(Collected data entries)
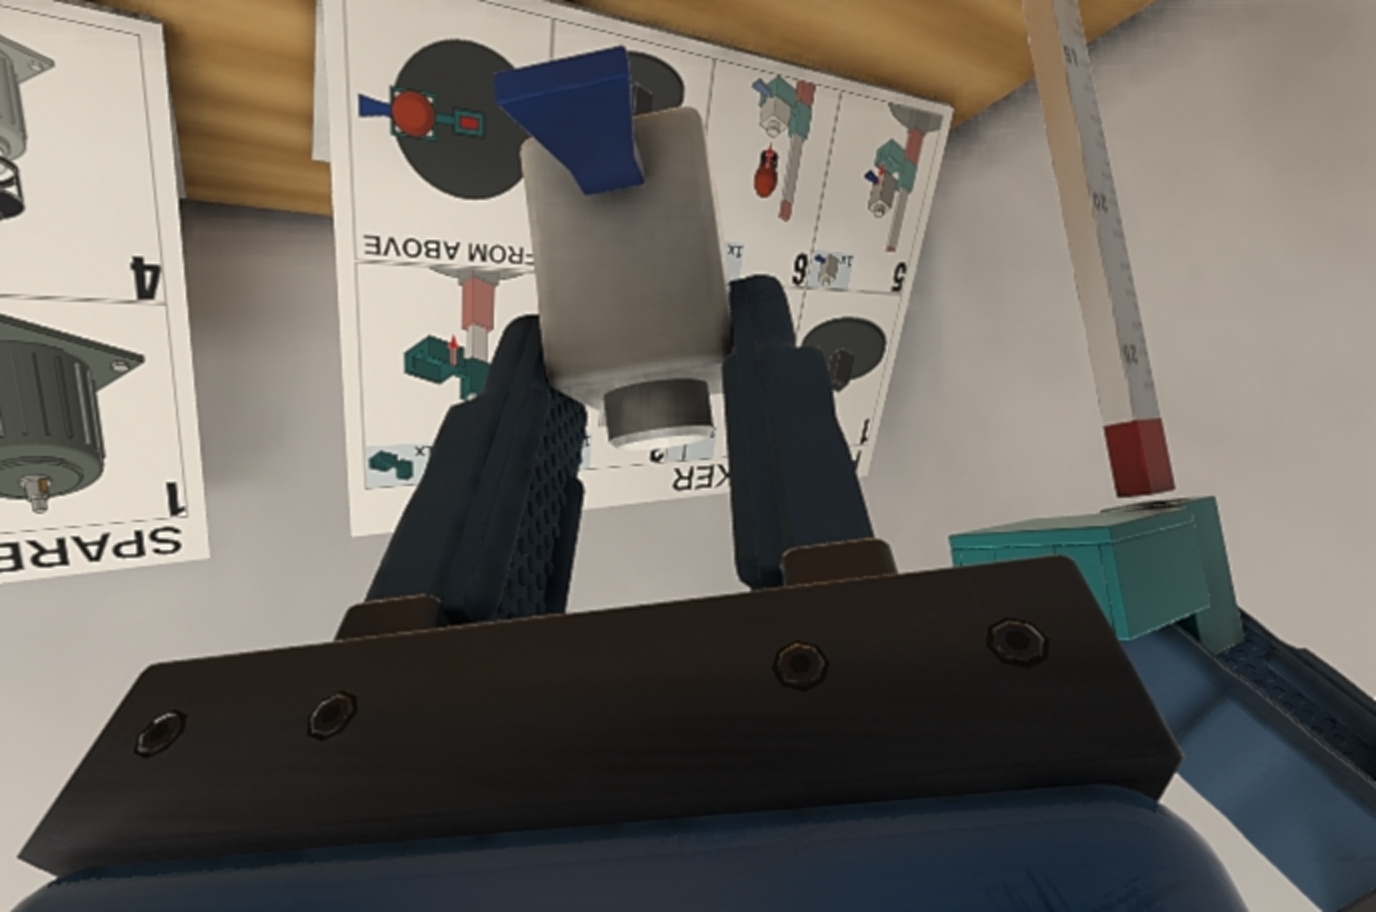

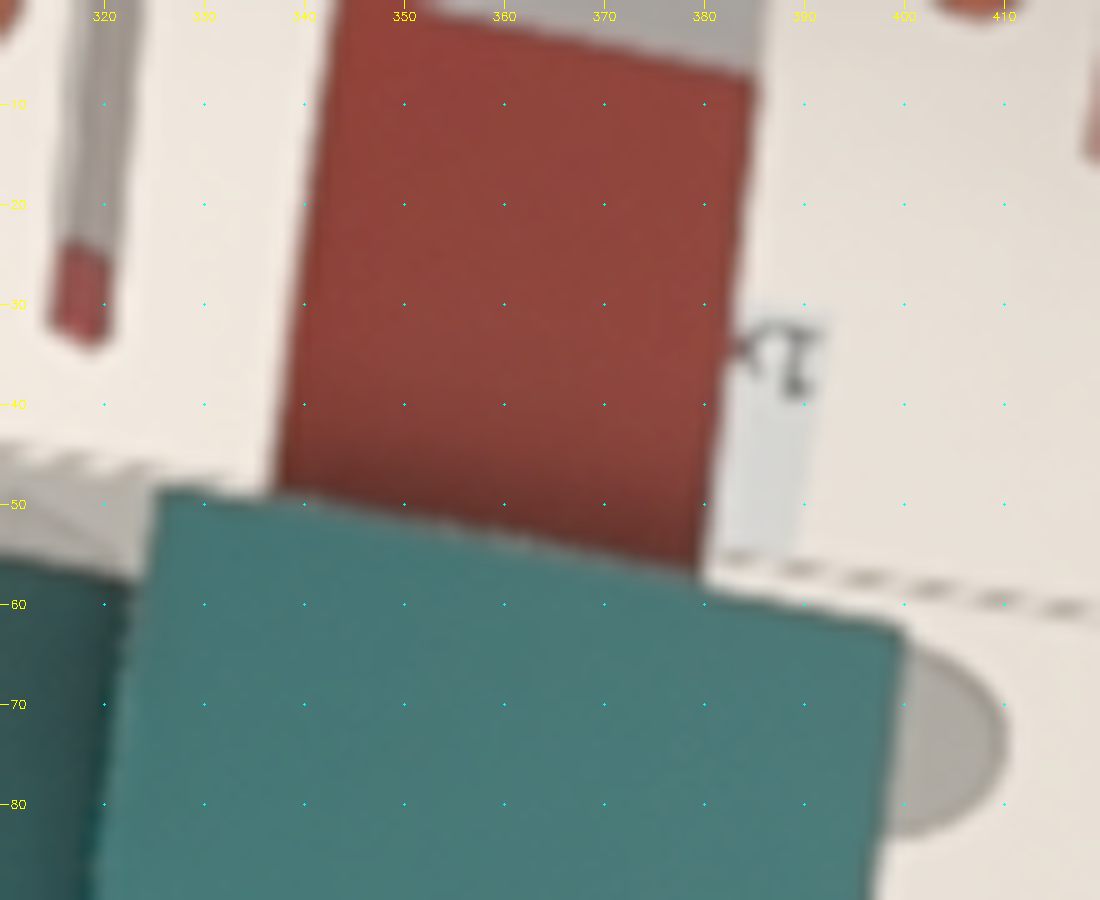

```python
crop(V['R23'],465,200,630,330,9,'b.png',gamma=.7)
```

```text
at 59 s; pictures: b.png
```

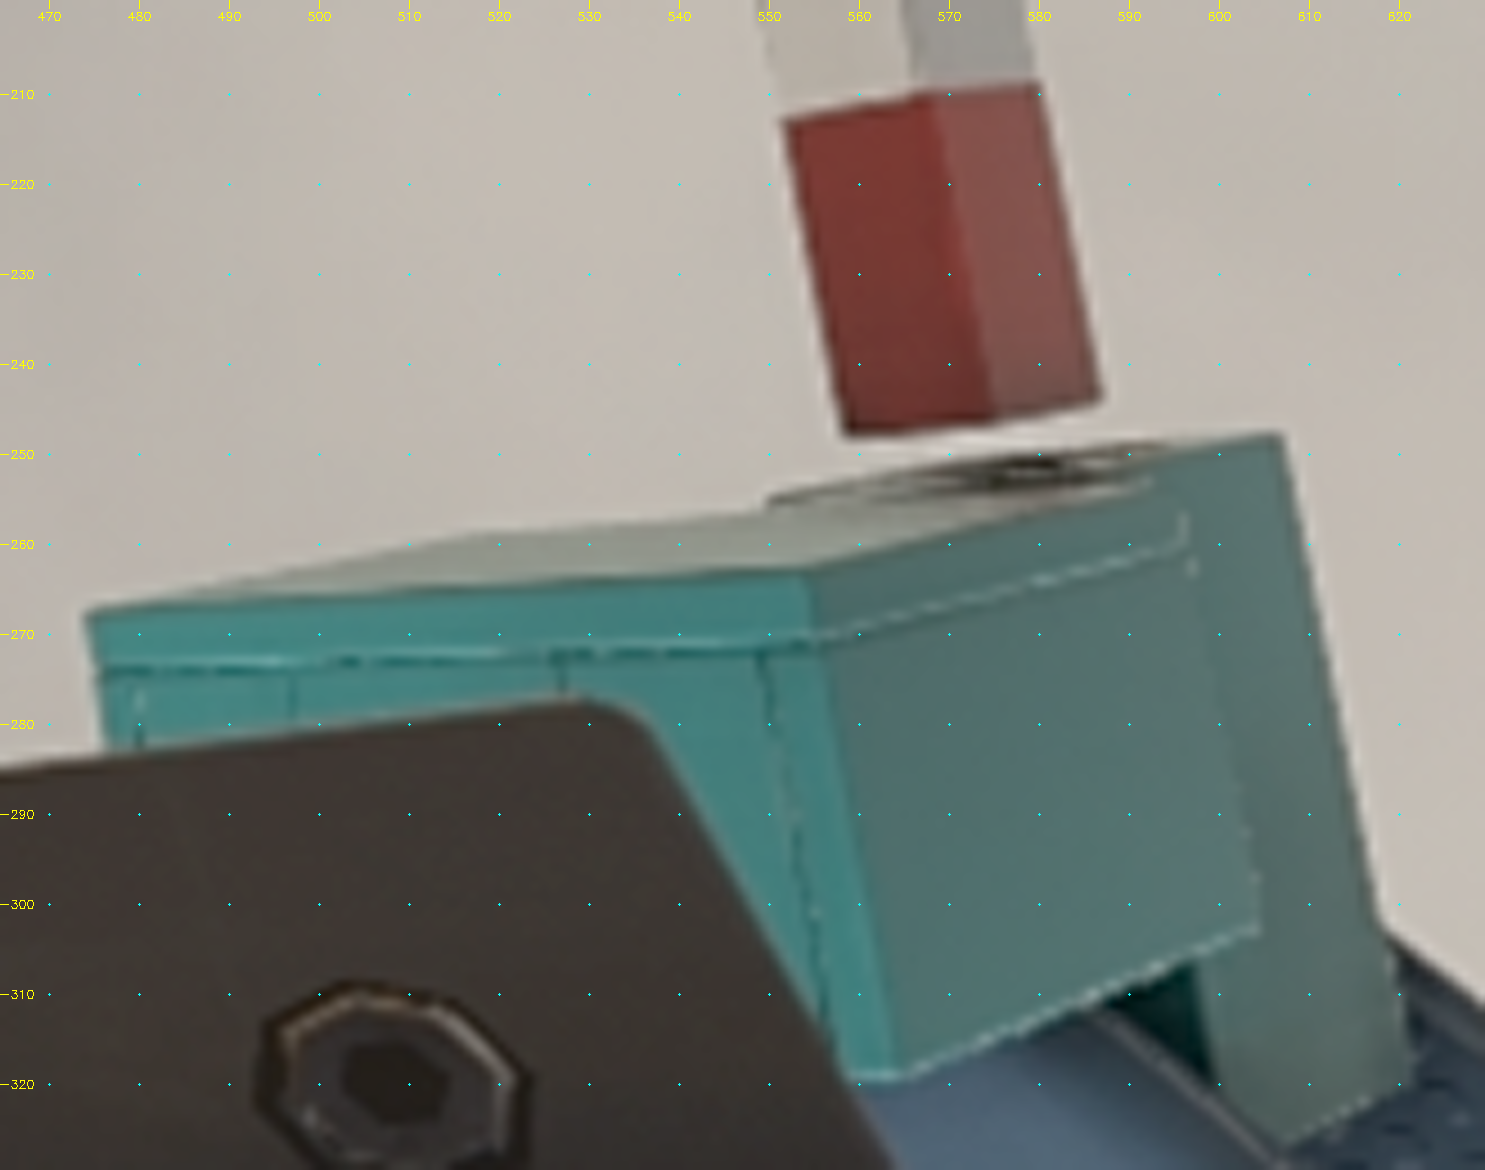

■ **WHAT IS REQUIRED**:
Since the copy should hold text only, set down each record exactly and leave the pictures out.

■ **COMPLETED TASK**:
```python
crop(V['R23'],465,200,630,330,9,'b.png',gamma=.7)
```

```text
at 59 s; pictures: b.png
```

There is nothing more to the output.